Una caída en los precios del crudo es el único mecanismo realmente global para motivar a los productores a extraer menos petróleo. No siempre funciona: muchas veces, los inversionistas descuentan los desplomes como aberraciones temporales, que no deben afectar sus decisiones de mediano y largo plazos. Pero hoy, con analistas líderes como Bob McNally prediciendo que el precio por barril podría llegar a dígitos individuales, es claro que estamos ante un escenario diferente. Muchos activos petroleros ya tienen costos de producción más altos que los precios de venta. Si los precios bajan aún más, las pérdidas rápidamente pueden volverse calamitosas.

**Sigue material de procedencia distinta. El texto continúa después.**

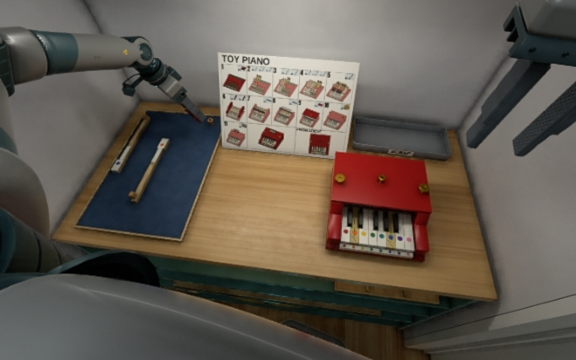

Es cierto que aún hay supuestos y especulaciones en medio. Sabemos que la crisis es global, afectará a cientos de millones y tomará al menos meses en disiparse. Pero no sabemos, a ciencia cierta, cuántas personas se van a contagiar, por cuánto tiempo van a permanecer los cierres en ciudades y economías, y qué tan rápida será la recuperación. Tampoco sabemos cuánto tiempo va a seguir la guerra de precios entre rusos y saudíes. Esto introduce ruido al análisis.

Pero hay señales muy claras. Hoy, de acuerdo con el CEO de Vitol, el mundo está consumiendo 20% menos petróleo (unos 20 millones de barriles diarios) que hace unas semanas. Si el mundo no deja de extraer una cantidad equivalente pronto, pronto no van a haber alternativas de almacenamiento. Con crack spreads negativos, que significan que el barril de crudo es más caro que el barril de gasolina, la idea de procesarlo y refinarlo en este momento tampoco es particularmente atractiva. Éste no sólo va a ser el primer año en el que la demanda de petróleo no creció desde el 2008. Éste va a ser un año de destrucción de demanda.

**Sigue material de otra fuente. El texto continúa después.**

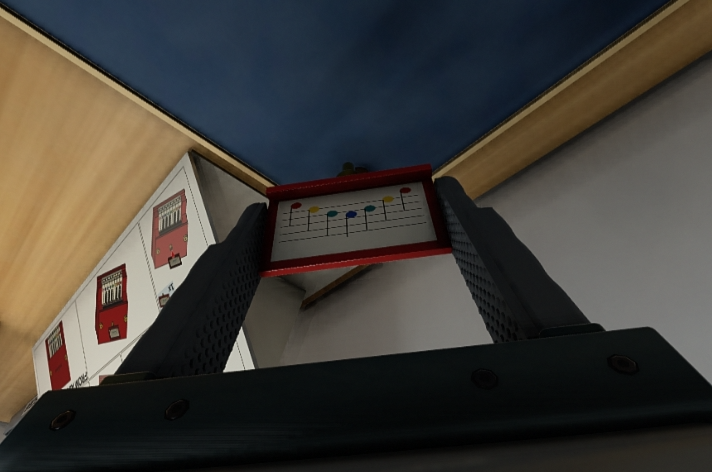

La reacción de los productores ha sido más con la caja que con la operación, al menos por ahora. Pero prácticamente todas las petroleras serias, incluyendo a la saudí Aramco, han anunciado recortes en sus programas de inversiones de capital (Capex) para el 2020 y/o en los dividendos que pagan a sus accionistas. Algunas ya planean o recortes de personal o ajustes salariales, con una mucho mayor carga a los directivos. Pemex, que cree que sus resultados son excepcionales, no ha anunciado ninguna medida de fondo en ninguno de estos planos.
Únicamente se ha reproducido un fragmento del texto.